8. The process according to claim 1, wherein the mixture containing hydrogen and carbon dioxide is a waste gas from a process for separation by adsorption, for example by pressure swing adsorption.

9. The process according to claim 1, wherein step b), optionally followed by a distillation step, produces a fluid containing at least 60 mol % of carbon dioxide, preferably at least 80 mol % of carbon dioxide, indeed even at least 90 mol % of carbon dioxide.

10. The process according to claim 1, wherein the membrane separation unit produces a fluid enriched in hydrogen which is recycled to the upstream adsorption process in order to increase its production or to reduce its load in order to produce the same amount of hydrogen and/or a fluid of intermediate composition, enriched in H₂and CO₂, separated in at least one of the separator vessels and/or by the distillation in order to recover the CO₂therefrom and/or a fluid depleted in H₂and CO₂, returned to a hydrogen production unit, feeding the adsorption process, typically to be utilized as fuel.

11. The process according to claim 1, wherein no part of the permeate or permeates is sent to the separation of step b).

12. The process according to claim 1, wherein the residue is sent to the turbine without being passed through a combustion chamber.

13. The process according to claim 1, wherein the at least one part of the phase is not cooled in the heat exchanger upstream of the membrane separation unit.

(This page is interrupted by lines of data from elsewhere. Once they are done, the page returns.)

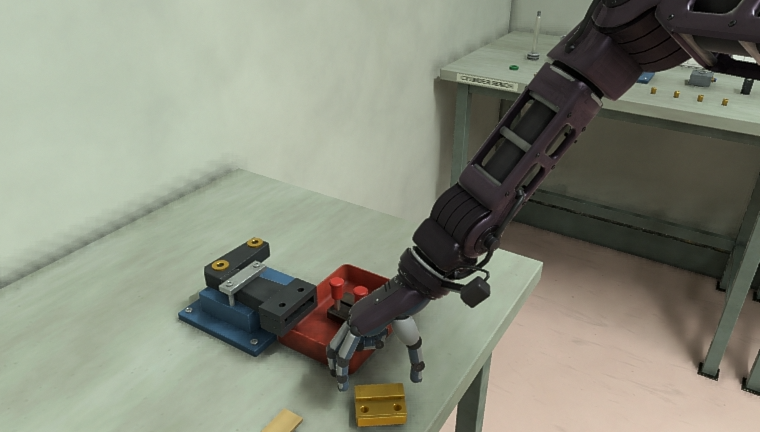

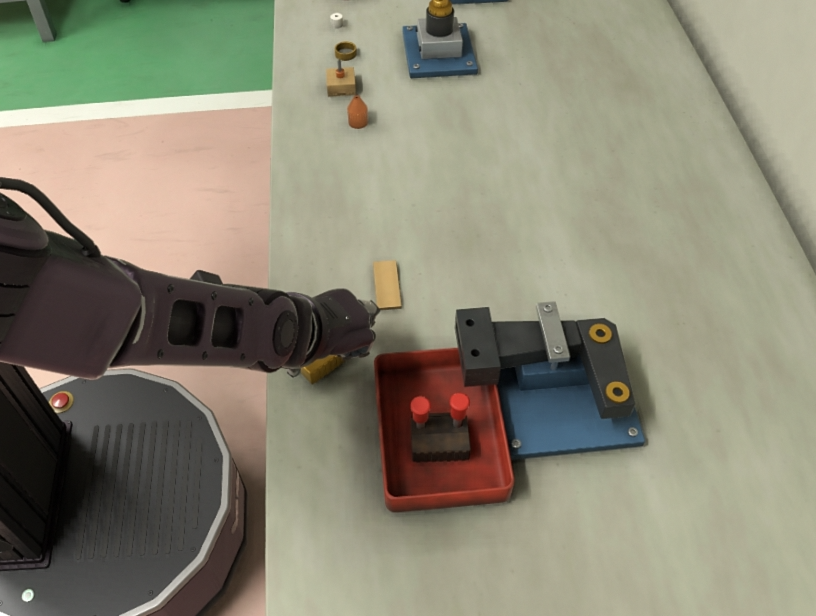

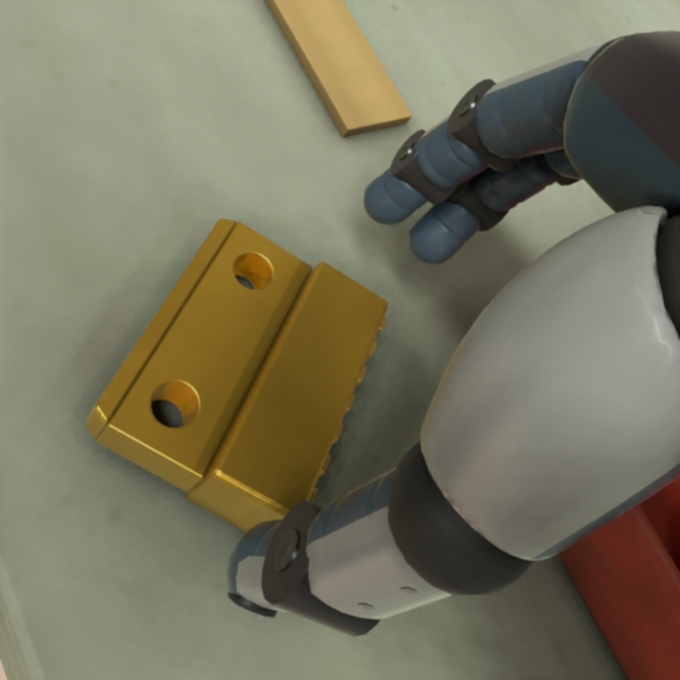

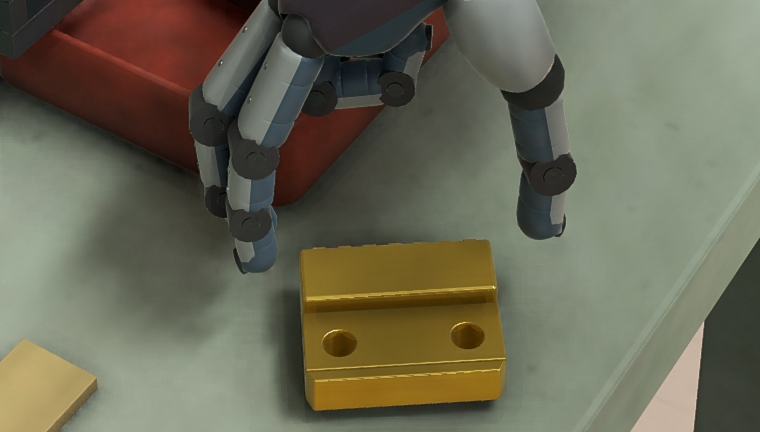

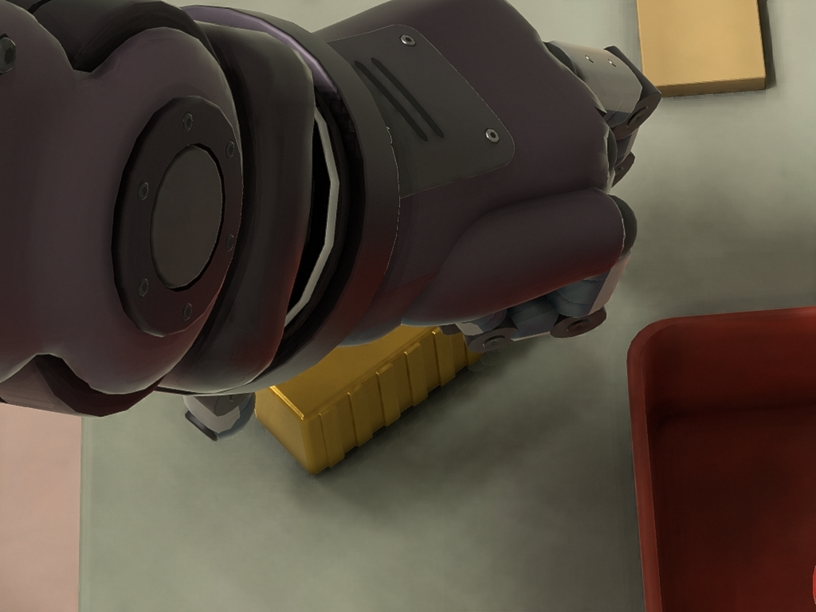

14. An apparatus for separating a mixture containing hydrogen and carbon dioxide, as well as at least one compound lighter than carbon dioxide chosen from the list: carbon monoxide, methane, and nitrogen, the apparatus comprising:

a heat exchanger having a cold end and a hot end, the cold end being configured for operating at a temperature colder than the hot end;

means for sending a mixture to be cooled from a first temperature in the heat exchanger by sending the mixture to the heat exchanger, resulting in the partial condensation of the mixture into a liquid phase enriched in carbon dioxide and a gas phase depleted in carbon dioxide;

means for removing the mixture from the heat exchanger at a second temperature lower than the first temperature;

means for sending a gaseous fluid which is heated in the heat exchanger by indirect heat exchange with the mixture;

a partial condensation unit comprising one or more separator vessels connected in series or in parallel to separate a liquid phase from a gas phase of the mixture exiting the exchanger;

means for sending at least one part of the gas phase originating from at least one of the separator vessels into the heat exchanger to be heated by indirect heat exchange;

a membrane separation unit, means for sending the at least one heated part of the gas phase to the membrane separation unit;

means for removing one or more permeates enriched in hydrogen and/or carbon dioxide and depleted in the at least one compound lighter than carbon dioxide from the membrane separation unit;

means for removing at least one residue depleted in hydrogen and carbon dioxide and enriched in the at least one compound lighter than carbon dioxide from the membrane separation unit;

at least one turbine, means for sending at least one part of the at least one residue to be expanded from a first pressure in the turbine or turbines, without being passed through the heat exchanger, producing a fluid expanded to a second pressure lower than the first pressure at a third temperature lower than the first temperature; and

means for sending the fluid at the second pressure to the heat exchanger to be heated as the gaseous fluid which is heated in the heat exchanger by indirect heat exchange,

wherein the separator vessel or vessels connected in series or in parallel is/are directly connected to the heat exchanger without passing through the membrane separation unit and the means for sending the fluid at the second pressure to the heat exchanger are connected so as to introduce the fluid at the second pressure into the heat exchanger at its cold end.

15. The apparatus according to claim 14, further comprising means for sending one part of the gas phase to the membrane separation unit without passing through the heat exchanger.